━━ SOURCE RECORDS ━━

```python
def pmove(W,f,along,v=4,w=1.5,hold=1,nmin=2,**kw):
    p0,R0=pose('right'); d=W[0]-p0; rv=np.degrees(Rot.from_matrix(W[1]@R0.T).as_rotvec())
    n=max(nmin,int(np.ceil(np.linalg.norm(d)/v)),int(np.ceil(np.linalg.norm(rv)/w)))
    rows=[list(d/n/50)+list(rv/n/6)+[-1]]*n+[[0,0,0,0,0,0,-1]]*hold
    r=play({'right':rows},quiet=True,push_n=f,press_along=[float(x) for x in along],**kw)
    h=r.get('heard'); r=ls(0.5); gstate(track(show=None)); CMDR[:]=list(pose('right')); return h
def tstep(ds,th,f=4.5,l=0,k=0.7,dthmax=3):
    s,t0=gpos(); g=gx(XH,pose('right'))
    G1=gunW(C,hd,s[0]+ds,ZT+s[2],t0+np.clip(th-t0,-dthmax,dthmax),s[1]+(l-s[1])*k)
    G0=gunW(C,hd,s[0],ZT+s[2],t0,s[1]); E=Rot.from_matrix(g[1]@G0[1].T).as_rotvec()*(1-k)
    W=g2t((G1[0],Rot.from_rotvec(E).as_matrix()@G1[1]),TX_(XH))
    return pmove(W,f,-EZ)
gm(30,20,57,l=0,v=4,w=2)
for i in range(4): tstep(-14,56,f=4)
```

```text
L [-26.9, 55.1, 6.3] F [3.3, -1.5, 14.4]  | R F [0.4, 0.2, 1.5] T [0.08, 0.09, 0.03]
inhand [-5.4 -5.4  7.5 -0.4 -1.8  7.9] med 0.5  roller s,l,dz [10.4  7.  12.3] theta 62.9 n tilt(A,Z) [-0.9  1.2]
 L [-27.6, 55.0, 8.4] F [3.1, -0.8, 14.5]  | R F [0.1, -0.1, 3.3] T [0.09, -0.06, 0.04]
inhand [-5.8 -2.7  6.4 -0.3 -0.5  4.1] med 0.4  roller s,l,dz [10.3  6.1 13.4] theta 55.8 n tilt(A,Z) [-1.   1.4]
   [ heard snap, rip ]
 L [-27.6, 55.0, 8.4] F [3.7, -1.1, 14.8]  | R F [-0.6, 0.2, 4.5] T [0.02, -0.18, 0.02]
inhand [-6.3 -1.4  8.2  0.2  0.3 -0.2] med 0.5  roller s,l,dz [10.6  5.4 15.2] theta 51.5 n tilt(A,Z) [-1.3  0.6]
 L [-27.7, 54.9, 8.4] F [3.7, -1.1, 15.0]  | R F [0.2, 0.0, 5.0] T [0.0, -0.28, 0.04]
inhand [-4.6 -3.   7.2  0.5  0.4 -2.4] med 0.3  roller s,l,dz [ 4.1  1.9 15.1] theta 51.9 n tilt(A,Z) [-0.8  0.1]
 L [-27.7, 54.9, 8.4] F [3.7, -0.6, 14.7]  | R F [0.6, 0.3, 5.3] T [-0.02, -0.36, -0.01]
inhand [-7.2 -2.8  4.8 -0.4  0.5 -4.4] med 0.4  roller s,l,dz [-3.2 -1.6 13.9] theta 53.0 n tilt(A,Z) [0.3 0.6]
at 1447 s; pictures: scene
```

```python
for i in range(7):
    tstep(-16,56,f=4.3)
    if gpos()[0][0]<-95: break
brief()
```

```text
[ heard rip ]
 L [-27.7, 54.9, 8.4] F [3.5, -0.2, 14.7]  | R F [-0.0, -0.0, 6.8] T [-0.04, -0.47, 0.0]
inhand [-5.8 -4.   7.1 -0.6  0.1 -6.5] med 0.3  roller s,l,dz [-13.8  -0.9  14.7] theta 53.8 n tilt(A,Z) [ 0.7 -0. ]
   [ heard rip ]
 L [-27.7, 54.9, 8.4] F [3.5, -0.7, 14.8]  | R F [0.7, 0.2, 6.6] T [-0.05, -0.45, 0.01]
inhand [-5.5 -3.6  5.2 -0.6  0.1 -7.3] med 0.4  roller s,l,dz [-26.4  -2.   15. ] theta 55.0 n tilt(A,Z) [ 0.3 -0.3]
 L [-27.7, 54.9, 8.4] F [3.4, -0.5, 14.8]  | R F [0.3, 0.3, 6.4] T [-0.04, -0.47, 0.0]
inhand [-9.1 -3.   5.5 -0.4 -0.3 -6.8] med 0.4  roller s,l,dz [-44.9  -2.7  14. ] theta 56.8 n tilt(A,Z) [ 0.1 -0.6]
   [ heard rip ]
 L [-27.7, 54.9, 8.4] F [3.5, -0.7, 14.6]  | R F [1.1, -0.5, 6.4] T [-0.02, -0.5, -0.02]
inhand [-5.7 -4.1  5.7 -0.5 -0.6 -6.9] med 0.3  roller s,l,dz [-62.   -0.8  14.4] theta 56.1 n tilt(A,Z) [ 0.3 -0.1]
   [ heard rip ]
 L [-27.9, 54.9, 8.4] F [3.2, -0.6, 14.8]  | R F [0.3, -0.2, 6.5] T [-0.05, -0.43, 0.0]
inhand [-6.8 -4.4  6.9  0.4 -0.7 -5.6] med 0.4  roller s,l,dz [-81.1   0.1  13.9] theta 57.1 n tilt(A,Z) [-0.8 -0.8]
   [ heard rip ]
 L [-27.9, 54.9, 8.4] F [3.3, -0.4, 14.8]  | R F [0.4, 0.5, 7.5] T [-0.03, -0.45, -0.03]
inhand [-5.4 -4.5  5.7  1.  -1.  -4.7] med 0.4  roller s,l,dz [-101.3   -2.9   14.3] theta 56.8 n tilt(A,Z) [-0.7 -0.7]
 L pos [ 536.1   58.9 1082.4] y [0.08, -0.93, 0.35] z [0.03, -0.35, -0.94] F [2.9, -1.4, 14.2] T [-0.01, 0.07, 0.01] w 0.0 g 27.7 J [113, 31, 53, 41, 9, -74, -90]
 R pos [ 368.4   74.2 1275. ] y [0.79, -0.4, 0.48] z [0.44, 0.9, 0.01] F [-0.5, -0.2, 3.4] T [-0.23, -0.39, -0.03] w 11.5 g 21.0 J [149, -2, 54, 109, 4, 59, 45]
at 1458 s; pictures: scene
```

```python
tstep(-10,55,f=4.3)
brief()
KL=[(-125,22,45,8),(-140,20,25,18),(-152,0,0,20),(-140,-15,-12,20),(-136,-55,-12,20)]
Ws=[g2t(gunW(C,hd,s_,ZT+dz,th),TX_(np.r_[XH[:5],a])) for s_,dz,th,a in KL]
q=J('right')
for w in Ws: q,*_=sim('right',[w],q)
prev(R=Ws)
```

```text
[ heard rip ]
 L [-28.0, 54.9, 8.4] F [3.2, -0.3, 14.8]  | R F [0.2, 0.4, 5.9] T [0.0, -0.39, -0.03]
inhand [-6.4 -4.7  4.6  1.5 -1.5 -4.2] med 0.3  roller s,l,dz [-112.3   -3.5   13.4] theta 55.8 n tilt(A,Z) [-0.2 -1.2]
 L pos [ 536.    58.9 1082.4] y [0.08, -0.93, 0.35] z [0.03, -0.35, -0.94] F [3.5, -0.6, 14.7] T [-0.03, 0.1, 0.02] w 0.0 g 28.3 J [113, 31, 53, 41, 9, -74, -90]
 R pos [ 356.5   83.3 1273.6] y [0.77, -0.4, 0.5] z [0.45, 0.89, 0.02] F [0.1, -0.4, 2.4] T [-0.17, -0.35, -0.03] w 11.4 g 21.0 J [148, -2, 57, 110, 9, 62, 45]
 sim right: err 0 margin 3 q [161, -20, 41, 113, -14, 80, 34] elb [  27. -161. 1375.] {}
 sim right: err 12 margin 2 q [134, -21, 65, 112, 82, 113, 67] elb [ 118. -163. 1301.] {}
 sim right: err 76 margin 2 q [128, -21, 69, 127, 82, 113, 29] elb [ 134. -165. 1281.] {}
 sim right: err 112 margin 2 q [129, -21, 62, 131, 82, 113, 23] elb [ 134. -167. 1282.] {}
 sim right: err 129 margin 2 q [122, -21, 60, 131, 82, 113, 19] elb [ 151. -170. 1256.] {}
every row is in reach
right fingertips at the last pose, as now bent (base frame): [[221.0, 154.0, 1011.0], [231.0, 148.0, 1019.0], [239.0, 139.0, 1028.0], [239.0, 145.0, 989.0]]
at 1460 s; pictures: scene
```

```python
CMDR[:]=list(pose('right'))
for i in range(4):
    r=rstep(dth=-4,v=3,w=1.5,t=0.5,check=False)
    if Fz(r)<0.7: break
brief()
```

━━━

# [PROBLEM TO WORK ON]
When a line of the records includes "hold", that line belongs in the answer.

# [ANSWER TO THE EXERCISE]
def pmove(W,f,along,v=4,w=1.5,hold=1,nmin=2,**kw):
    rows=[list(d/n/50)+list(rv/n/6)+[-1]]*n+[[0,0,0,0,0,0,-1]]*hold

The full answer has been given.